Collins New Naturalist Library96
Fungi
Brian Spooner & Peter Roberts
SARAH A. CORBET, ScD
S.M.WALTERS, ScD, VMH
PROF. RICHARD WEST, ScD, FRS, FGS
DAVID STREETER, FIBIOL
DEREK A. RATCLIFFE
The aim of this series is to interest the general reader in the wildlife
of Britain by recapturing the enquiring spirit of the old naturalists.
The editors believe that the natural pride of the British public
in the native flora, fauna and fungi, to which must be added
concern for their conservation, is best fostered
by maintaining a high standard of accuracy
combined with clarity of exposition
in presenting the results
of modern scientific
research.
IT IS NOW more than 50 years since John Ramsbottom’s Mushrooms and Toadstools first appeared as Volume 7 in the New Naturalist series.

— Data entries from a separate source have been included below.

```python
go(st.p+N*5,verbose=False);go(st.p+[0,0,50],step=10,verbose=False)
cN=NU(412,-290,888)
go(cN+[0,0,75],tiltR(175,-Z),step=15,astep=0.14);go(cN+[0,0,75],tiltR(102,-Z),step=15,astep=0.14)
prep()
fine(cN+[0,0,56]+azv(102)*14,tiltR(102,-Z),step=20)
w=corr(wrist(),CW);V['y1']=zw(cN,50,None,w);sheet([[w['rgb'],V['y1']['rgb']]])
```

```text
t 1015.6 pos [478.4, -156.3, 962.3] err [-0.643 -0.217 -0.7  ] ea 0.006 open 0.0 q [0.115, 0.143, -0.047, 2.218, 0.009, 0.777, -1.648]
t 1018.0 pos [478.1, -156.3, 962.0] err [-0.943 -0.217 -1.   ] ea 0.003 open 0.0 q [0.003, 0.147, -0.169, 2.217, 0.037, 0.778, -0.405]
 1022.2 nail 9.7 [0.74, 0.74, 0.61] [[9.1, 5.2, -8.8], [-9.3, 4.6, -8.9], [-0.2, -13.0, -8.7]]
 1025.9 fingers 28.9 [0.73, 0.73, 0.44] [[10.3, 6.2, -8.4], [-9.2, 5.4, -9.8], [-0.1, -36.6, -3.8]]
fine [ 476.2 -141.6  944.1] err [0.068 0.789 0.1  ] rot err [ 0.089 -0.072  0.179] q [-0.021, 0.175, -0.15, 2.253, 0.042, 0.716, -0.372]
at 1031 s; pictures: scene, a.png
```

It fast became one of the most prominent of the early titles, running to a total of six impressions before finally going out of print in 1983. The Editors have long planned a successor which would present an up-to-date account of fungal natural history that took into account all the developments in the subject over the past half-century. Thus it is with particular satisfaction that we welcome Fungi as Volume 96, written by two of the country’s leading mycologists.
Brian Spooner is Head of Mycology at the Royal Botanic Gardens, Kew, where he has worked since 1975, and is an authority on the British Ascomycetes. Peter Roberts also works at Kew as a Senior Mycologist with a particular interest in the non-agaricoid Basidiomycetes.

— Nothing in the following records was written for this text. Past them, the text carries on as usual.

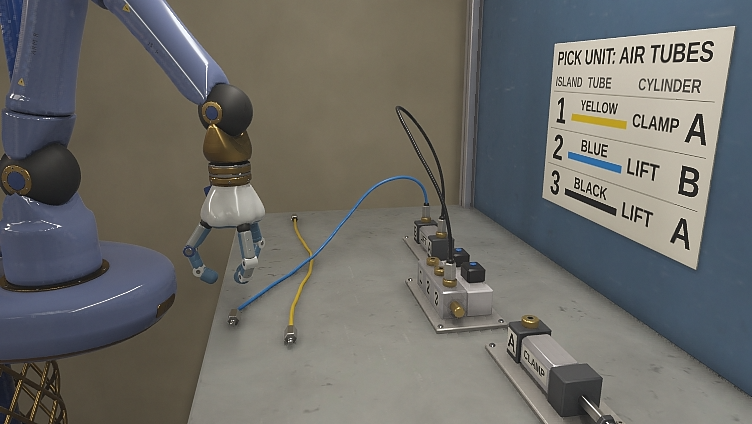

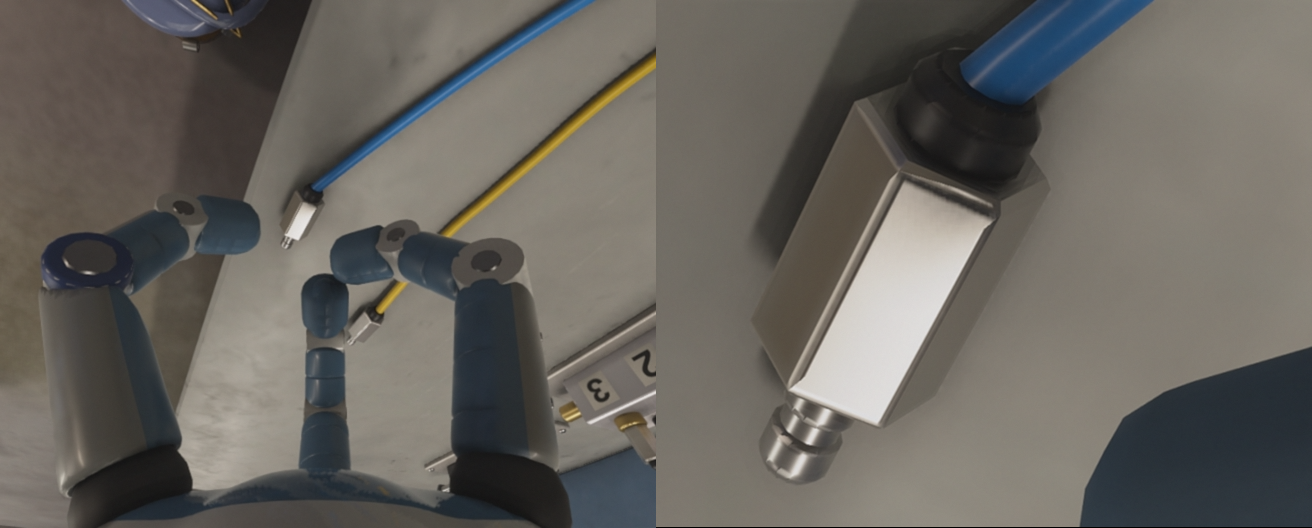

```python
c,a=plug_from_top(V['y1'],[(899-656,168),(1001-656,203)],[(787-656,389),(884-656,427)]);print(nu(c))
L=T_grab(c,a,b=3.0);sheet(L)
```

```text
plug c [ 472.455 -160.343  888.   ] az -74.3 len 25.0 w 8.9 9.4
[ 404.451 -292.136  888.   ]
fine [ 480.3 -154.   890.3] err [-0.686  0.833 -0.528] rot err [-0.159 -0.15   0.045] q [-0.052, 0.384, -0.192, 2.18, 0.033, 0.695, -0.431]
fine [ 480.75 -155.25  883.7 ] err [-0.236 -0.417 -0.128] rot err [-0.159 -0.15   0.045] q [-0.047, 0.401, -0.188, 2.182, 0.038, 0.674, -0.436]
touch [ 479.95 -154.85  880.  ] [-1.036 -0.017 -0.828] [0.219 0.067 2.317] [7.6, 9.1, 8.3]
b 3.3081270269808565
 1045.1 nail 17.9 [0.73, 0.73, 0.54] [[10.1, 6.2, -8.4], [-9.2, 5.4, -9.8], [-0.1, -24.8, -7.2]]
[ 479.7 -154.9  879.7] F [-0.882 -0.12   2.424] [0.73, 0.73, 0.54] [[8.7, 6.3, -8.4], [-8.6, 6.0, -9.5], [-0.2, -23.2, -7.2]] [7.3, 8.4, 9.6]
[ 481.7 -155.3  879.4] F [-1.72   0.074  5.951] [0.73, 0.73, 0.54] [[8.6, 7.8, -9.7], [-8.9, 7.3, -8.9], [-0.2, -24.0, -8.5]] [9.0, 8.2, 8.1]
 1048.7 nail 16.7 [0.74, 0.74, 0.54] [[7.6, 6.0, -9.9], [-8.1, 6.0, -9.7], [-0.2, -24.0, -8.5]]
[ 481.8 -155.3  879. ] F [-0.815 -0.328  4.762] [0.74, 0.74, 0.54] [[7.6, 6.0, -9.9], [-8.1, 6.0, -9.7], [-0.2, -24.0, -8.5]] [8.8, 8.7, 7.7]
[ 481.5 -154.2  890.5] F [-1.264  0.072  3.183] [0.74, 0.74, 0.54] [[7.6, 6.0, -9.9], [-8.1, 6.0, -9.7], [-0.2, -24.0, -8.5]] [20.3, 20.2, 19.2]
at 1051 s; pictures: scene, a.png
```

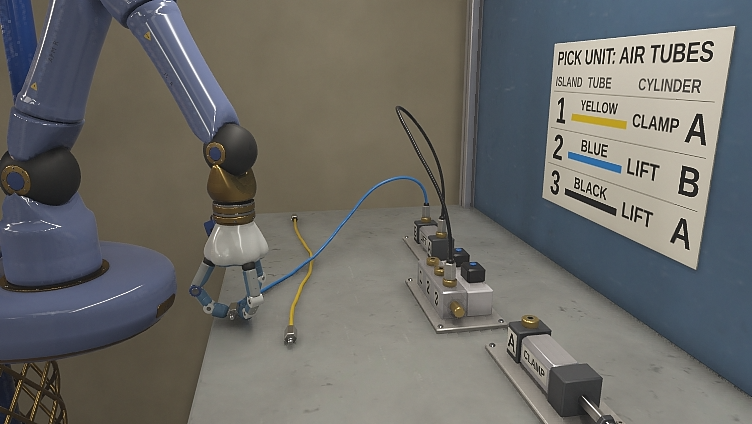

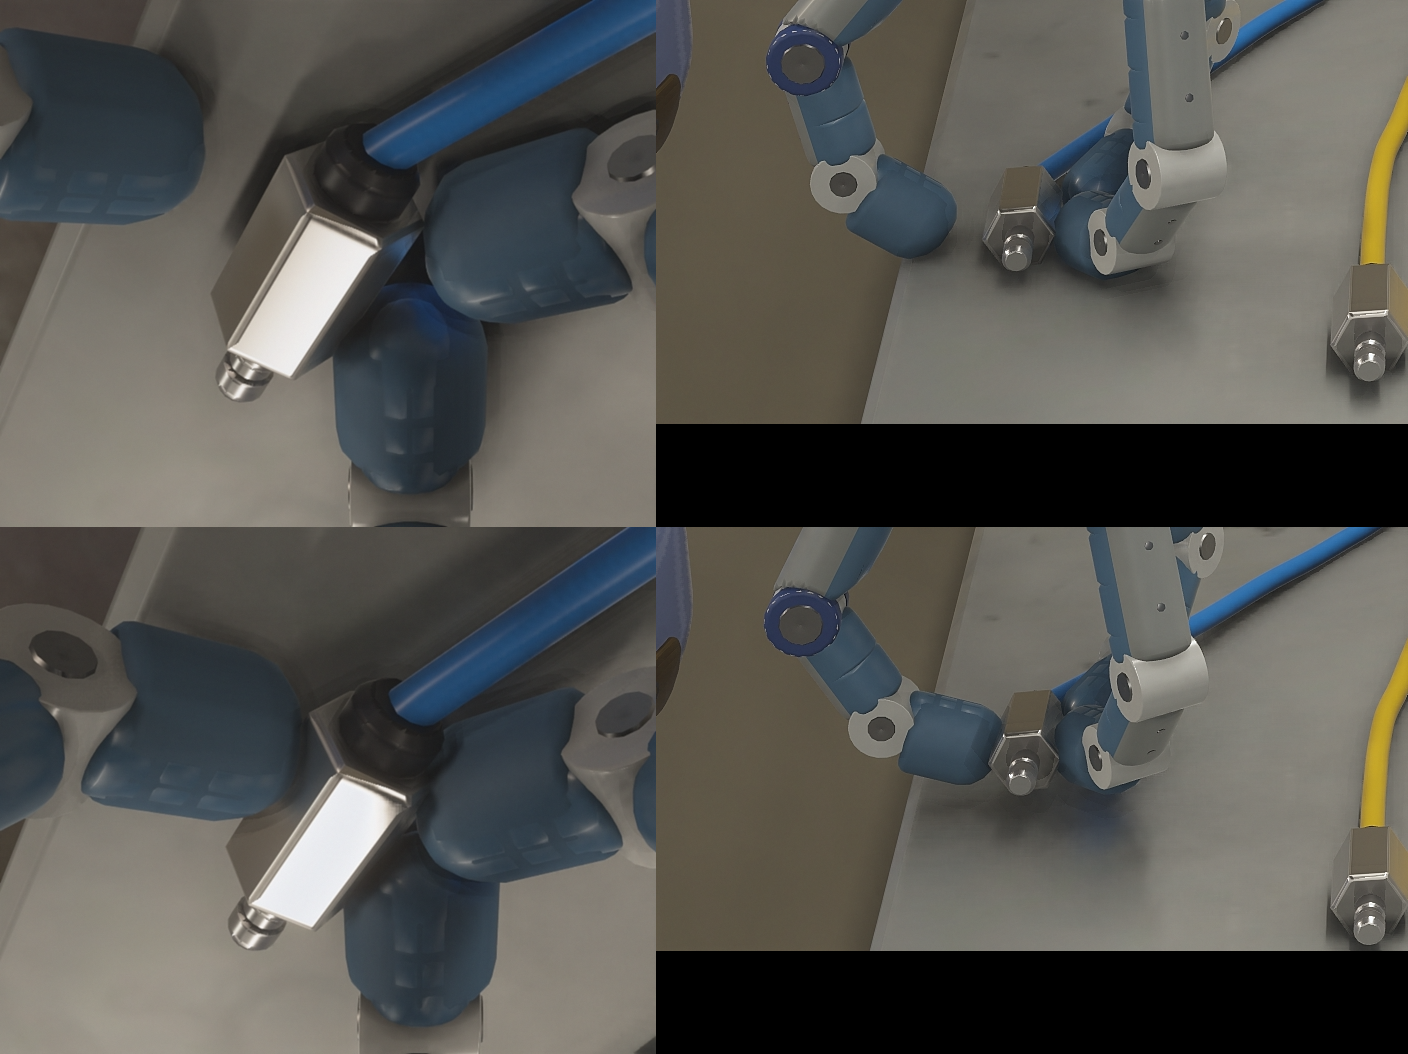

In 1953, the Editors wrote in the preface to Mushrooms and Toadstools, ‘Dr. Ramsbottom could undoubtedly have written – in fact, did, in the first place, write – a book more than double the present length; and even then, he complained that much had to be omitted!’ Honesty compels us to record that the present authors had to be no less curtailed and no doubt harbour a similar grumble about the Editors! It is now generally accepted that the original view that the living world could be conveniently divided into plants and animals, albeit with the bacteria constituting an awkward anomaly, is no longer adequate to describe the diversity of the planet. The fungi are now recognised as a separate Kingdom of their own, but back in the early 1950s, this view was only just beginning to be universally accepted. Indeed, one of the questions that John Ramsbottom rather coyly skirted around was ‘What is a fungus?’.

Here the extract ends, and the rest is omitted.